I don’t know if this is consistent absolutely everywhere else in the world, but it’s certainly the case with regards to emerging markets like South Africa, Brazil and even some of the more well-established economies such as that of Western Europe, that being how unlike a lot of Silicon Valley start-ups, the aim is not necessarily to list on the Stock Exchange as an exit strategy. The ideal natural size of all businesses is not necessarily that of going public with an IPO, but there are clear advantages to operating a business in the like of what is still referred to as a Close Corporation in some countries.
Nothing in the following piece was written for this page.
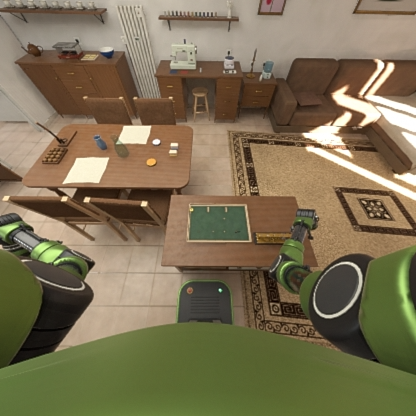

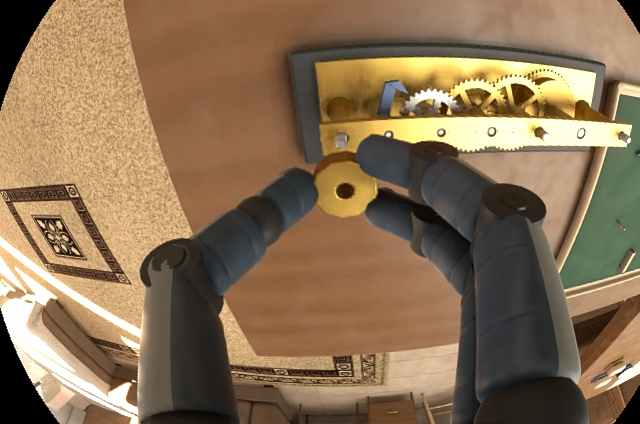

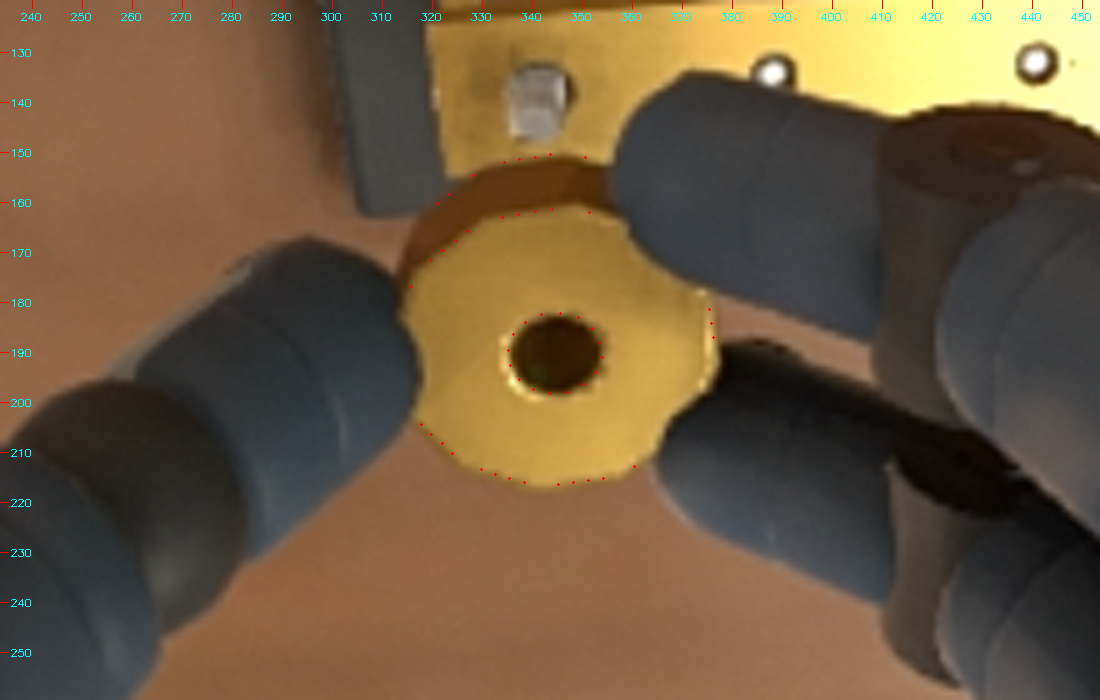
In many other countries however, the Close Corporation (CC) has been replaced by its integration into a private company, so where you would have had a CC extension to your company name to represent its type you will now have (Pty)Ltd or Ltd., etc. Whatever the status, there are some key advantages this type of business enjoys over something like a public company.
Faster implementation of key decisions
There are times when it’s imperative to act fast – almost instantly with key decisions that are aimed at moving the business forward in a way that takes advantage of emerging opportunities. If you’re trading as a CC then this can be a quick-and-easy process, but for public companies there would be a need for a general meeting to be called in which all shareholders with decision-making powers would need to be present and put the tabled proposal to the vote.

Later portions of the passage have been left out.